O mundo foi feito para o aperfeiçoamento. O que foi criado serviu apenas como base para melhorias constantes, pois sempre pressupondo a capacidade humana para fazer surgir o melhor para a sua e as demais espécies. E efetivamente progrediu, tanto no bem como no mal. Contudo, a partir do instante que o homem se sentiu dono do mundo e não apenas habitante, outra coisa não fez senão exercitar sua capacidade engenhosa de usurpação e destruição. Então tudo foi sendo exaustivamente revirado, transformado em caos.

Como uma casa que desaba depois de tanto ser negligentemente transformada, certamente que o mundo também não suportará as aviltantes irresponsabilidades de seu habitante maior. Mas são desalentadoras as opções para evitar o pior. Ou terá que ser recriado, colocando no lugar do homem outra espécie mais positivamente virtuosa, ou simplesmente deixar que se acabe pelas próprias mãos do malfeitor, e de forma abjeta, numa devassidão ética, moral, pessoal e institucional jamais imaginada.

Ao criar o mundo e os seres e espécies que nele deveriam habitar, Deus confiou ao homem a primazia sobre tudo e todos, garantindo-lhe, através da racionalidade, o senso necessário ao reconhecimento do bem, do justo, da união, do compartilhamento. Com a confiança depositada, certamente que o criador esperava que o homem pudesse ao menos retribuir cumprindo sua missão. E uma singela incumbência: fazer florescer sobra a terra a dignidade da vida.

Ledo engano do Criador, infelizmente. O homem não só retribui com ingratidão o poder transformador que lhe foi concedido como tenta, a todo custo, negar a primazia divina. Ora, quer ser seu próprio deus, ser seu soberano, ser o dono próprio destino. Só que não mede as consequências das arbitrariedades praticadas para conseguir seus nefastos intentos. E vai simplesmente passando por cima de tudo, de si mesmo e do que ainda lhe reste como espírito e alma, e mais ainda do próximo. Este não possui nenhuma valia àquele que cuja única valorização é o poder. Poder ter mais, poder conquistar mais, poder somar, poder sobre tudo.

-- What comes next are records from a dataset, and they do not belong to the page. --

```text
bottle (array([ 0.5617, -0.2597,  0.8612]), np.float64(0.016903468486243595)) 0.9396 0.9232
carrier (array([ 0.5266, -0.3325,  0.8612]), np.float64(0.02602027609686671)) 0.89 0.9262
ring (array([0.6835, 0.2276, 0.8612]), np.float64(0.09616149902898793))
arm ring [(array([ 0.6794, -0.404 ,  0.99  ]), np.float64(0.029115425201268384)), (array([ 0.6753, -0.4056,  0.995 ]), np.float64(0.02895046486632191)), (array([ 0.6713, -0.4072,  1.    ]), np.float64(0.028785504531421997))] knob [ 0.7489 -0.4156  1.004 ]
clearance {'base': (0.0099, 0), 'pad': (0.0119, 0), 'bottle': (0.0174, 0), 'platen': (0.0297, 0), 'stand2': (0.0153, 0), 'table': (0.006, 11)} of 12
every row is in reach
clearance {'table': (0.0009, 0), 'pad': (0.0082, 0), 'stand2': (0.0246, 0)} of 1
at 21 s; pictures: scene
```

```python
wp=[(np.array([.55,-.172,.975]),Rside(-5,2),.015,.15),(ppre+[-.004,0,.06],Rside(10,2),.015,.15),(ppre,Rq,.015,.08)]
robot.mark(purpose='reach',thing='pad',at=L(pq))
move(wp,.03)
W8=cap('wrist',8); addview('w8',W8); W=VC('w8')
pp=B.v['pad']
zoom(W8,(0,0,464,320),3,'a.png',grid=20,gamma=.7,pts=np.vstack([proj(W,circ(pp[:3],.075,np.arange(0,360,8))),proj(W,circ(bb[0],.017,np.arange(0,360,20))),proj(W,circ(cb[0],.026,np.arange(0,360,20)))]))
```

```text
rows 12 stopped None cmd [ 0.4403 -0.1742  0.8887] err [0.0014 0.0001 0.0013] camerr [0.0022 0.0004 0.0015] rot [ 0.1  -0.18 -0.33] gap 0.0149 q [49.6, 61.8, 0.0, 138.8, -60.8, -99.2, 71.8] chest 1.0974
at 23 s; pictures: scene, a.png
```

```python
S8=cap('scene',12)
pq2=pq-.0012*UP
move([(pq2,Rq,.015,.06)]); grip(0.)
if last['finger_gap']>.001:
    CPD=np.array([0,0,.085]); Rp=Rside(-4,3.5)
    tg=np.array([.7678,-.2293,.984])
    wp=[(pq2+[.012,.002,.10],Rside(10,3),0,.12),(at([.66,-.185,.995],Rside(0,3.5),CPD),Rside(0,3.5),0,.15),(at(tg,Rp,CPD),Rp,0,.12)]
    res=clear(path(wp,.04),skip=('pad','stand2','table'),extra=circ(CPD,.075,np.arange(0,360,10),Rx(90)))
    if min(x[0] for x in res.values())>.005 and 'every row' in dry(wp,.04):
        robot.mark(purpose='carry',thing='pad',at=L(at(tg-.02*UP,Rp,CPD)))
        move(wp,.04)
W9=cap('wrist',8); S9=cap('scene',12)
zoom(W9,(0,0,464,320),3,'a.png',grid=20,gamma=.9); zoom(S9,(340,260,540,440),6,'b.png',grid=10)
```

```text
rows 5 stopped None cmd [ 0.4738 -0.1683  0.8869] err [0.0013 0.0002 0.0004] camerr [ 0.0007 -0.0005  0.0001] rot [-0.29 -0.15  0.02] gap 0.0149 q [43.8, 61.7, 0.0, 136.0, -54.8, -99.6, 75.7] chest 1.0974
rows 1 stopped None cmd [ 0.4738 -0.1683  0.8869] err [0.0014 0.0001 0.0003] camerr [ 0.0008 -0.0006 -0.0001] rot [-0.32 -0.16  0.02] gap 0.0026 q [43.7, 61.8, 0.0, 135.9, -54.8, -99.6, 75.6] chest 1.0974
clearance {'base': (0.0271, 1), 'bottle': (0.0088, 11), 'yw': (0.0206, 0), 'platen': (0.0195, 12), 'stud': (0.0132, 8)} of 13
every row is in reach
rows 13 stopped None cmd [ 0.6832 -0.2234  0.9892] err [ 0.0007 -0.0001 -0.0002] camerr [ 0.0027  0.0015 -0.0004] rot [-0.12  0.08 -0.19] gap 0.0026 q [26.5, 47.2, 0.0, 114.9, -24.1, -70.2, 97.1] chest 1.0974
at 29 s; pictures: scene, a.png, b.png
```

E não pensa duas vezes em destruir aquele que sirva como empecilho à sua sanha ambiciosa.

Mas nem só de ambição o homem progride na sede. Sua ganância possui muitas vertentes. Na sua concepção nunca há lugar para semear coisas boas, positivas, que reflitam no próximo como gesto de fraternidade, mas somente para disseminar aquilo que lhe permita ser visto como poderoso. Mas como é frágil, fraco, que jamais se sustenta em si mesmo, então faz da arrogância, da violência e da iniquidade, uma redoma para se esconder no seu falso império. De gente assim o mundo está cheio.

A verdade é que tudo vai na contramão da sensatez. Famílias cujos parentes não se reconhecem, filhos que não obedecem aos pais, genitores que negligenciam a criação desde os primeiros anos de vida. Matrimônios imperfeitos e ficções novelescas substituindo a vida real, os modismos ensinando as imprestabilidades, e as pessoas apenas se deixando levar pelas aparências. Enquanto isso a fé se transforma em espada sangrenta e a religião em ceifa de vida. O novo é apenas o aprimoramento do ódio, do delírio coletivo, da intolerância, do medo.

Sim, o homem é o espelho de Deus. E assim o criador o concebeu. Mas o que fazer quando aquele que foi dada tamanha dádiva prefere o lado obscuro da vida? Mas nunca será demasiado tarde para se espelhar. E compreender que ainda há uma face de luz que continua iluminando.